7. ‘Embracing the C-Word’: “The wellness world is waking up to the needs of a surprisingly underserved population: cancer patients,” Ellis said. One need look no further than Julie Bach’s pioneering ‘Wellness for Cancer’ programme and wellness companies and spas are now trained to deliver comfort and dignity to those dealing with cancer. ESPA’s ‘Nurture and Support’ programme and Natura Bissé’s ‘oncological aesthetics,’ as well as Two Bunch Palms’s ‘Mindful Touch Massage,’ are all good examples of new wellness mechanisms for cancer patients.
8. ‘Beyond the Ghettos of Wellness’: The wellness industry has become rather narrowly associated with rich elites, but that is starting to change.

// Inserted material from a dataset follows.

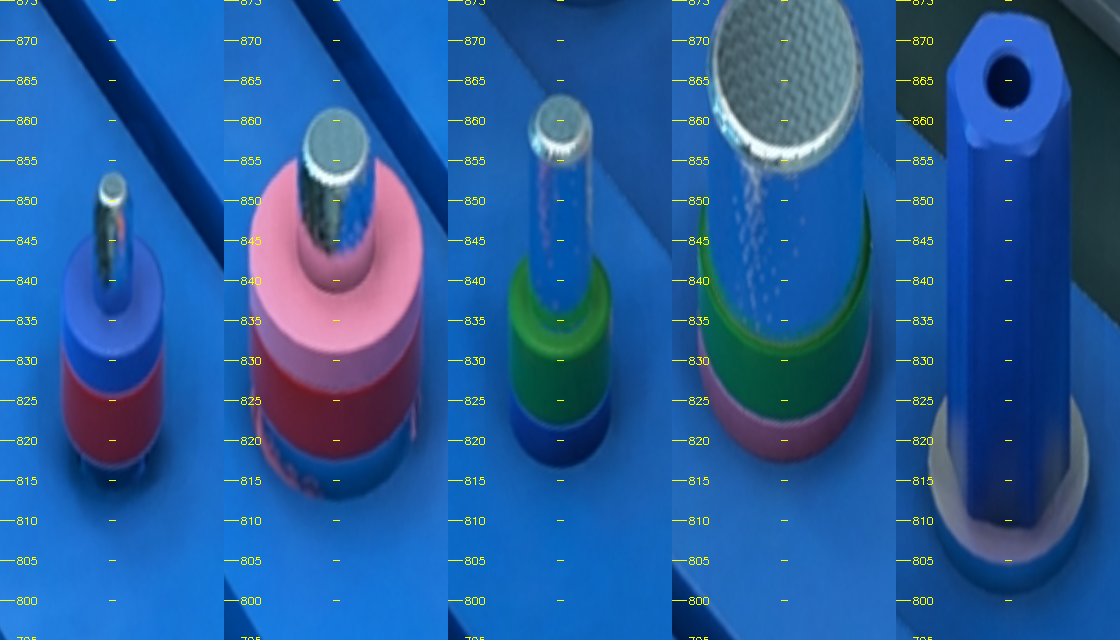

More wellness businesses will give back to the 99 per cent, like the aptly named ‘Yoga Gives Back,’ which helps poor women in India, or Newfoundland’s Fogo Island Inn, where every all profit goes back to its economically-challenged island community. A ‘Wellness Tourism 2.0’ will rise, the GWS predicts, with a development model that thinks beyond the property and moves to creating whole towns, regions and even nations with a comprehensive wellness vision. Low-cost wellness is most definitely a part of this democratisation and more affordable healthy supermarkets and spa chains will continue to burgeon.